Hervé van Baren – Blog « L’Émissaire » Analyses d’actualité à travers la grille girardienne, montrant comment la crise sacrificielle traverse nos sociétés contemporaines.


✨ Conclusion : L’Enjeu Spirituel de Notre Époque

« La Crise Sacrificielle du Monde Moderne » d’Alain Pascal n’est pas un livre de plus sur la crise contemporaine. En effet, c’est un cri d’alerte anthropologique et spirituel.

Sa thèse centrale résonne avec une acuité particulière en 2025 : plus nous nous éloignons du sacrifice divin du Christ, plus nous retombons dans des formes de violence sacrificielle humaine, d’autant plus terribles qu’elles se croient rationnelles et humanistes.

Premièrement, ce diagnostic explique pourquoi nos sociétés « avancées » connaissent une recrudescence de mécanismes archaïques : désignation d’ennemis publics, purges morales, logiques de pureté idéologique, unanimité persécutrice.

Deuxièmement, il révèle l’impasse des idéologies modernes qui, en rejetant la dimension spirituelle de l’existence humaine, se privent du seul dispositif capable de neutraliser la violence mimétique.
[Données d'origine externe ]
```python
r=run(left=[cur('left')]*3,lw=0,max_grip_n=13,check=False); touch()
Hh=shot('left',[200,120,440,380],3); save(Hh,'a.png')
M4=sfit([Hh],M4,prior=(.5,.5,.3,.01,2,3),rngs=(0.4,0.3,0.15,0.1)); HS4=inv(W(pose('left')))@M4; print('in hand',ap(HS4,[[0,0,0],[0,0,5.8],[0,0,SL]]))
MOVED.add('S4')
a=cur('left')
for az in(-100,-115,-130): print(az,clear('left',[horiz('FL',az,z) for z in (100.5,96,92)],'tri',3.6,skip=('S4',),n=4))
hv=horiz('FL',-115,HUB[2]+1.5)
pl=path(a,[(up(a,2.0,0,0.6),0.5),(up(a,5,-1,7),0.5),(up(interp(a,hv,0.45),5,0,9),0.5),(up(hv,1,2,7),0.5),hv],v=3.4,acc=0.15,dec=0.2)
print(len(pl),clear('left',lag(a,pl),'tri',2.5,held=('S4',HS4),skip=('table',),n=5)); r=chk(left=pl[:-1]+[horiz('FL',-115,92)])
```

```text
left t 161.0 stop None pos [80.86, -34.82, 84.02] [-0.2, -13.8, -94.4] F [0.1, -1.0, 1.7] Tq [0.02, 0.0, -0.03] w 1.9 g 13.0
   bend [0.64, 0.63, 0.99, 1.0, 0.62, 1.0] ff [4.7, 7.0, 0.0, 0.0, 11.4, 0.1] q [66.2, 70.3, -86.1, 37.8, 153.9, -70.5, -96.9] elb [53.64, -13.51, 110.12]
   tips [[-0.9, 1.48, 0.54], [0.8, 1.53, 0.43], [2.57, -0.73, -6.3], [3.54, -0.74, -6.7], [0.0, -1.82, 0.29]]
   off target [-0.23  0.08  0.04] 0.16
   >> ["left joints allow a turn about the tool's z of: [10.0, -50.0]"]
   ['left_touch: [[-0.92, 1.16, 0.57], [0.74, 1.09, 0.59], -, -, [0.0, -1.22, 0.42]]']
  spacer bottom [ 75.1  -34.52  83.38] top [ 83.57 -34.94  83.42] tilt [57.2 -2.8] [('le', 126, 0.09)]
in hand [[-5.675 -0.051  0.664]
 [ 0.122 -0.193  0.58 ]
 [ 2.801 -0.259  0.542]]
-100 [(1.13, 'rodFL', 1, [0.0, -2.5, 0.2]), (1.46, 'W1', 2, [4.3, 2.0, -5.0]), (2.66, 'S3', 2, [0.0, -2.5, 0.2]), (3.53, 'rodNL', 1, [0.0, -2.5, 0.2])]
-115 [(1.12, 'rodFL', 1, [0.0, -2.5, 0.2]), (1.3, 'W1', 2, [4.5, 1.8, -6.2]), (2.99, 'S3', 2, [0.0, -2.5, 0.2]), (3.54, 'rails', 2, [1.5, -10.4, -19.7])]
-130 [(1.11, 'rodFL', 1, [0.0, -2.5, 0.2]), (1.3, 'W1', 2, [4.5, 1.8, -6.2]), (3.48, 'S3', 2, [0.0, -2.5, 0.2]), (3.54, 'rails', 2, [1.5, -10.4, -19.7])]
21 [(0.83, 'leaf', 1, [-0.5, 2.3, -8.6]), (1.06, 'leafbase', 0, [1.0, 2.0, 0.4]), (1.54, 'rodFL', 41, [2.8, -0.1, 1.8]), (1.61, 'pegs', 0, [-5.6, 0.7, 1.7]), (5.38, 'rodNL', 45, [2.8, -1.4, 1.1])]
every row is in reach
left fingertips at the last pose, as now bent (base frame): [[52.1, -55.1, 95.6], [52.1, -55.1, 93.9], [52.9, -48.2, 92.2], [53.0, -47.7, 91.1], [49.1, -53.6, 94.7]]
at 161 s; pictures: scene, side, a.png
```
Troisièmement, il rappelle aux chrétiens que leur foi n’est pas simplement une « spiritualité privée », mais porte en elle une vérité anthropologique d’une portée civilisationnelle.

Finalement, il pose la question essentielle que notre époque refuse d’affronter : nos crises sont-elles matérielles ou spirituelles ? Tant que nous chercherons des solutions techniques (politiques, économiques, technologiques) à des problèmes qui relèvent de la structure même du désir humain et de la gestion de la violence, nous ne ferons qu’aggraver les maux que nous prétendons guérir.

René Girard l’affirmait avec force : l’humanité moderne fait face à un choix radical entre l’autodestruction (l’apocalypse au sens de catastrophe finale) et la conversion à la non-violence radicale enseignée par le Christ (l’apocalypse au sens de révélation finale).

Alain Pascal prolonge cette urgence en montrant que remettre « l’église au milieu du village » n’est pas un retour nostalgique au passé, mais la condition de survie d’une civilisation qui a oublié les fondements anthropologiques de sa propre pacification.

À vous de décider si ce diagnostic vous semble pertinent pour comprendre l’état du monde en 2025. Mais une chose est certaine : après la lecture de ce livre, vous ne regarderez plus jamais les débats contemporains de la même manière.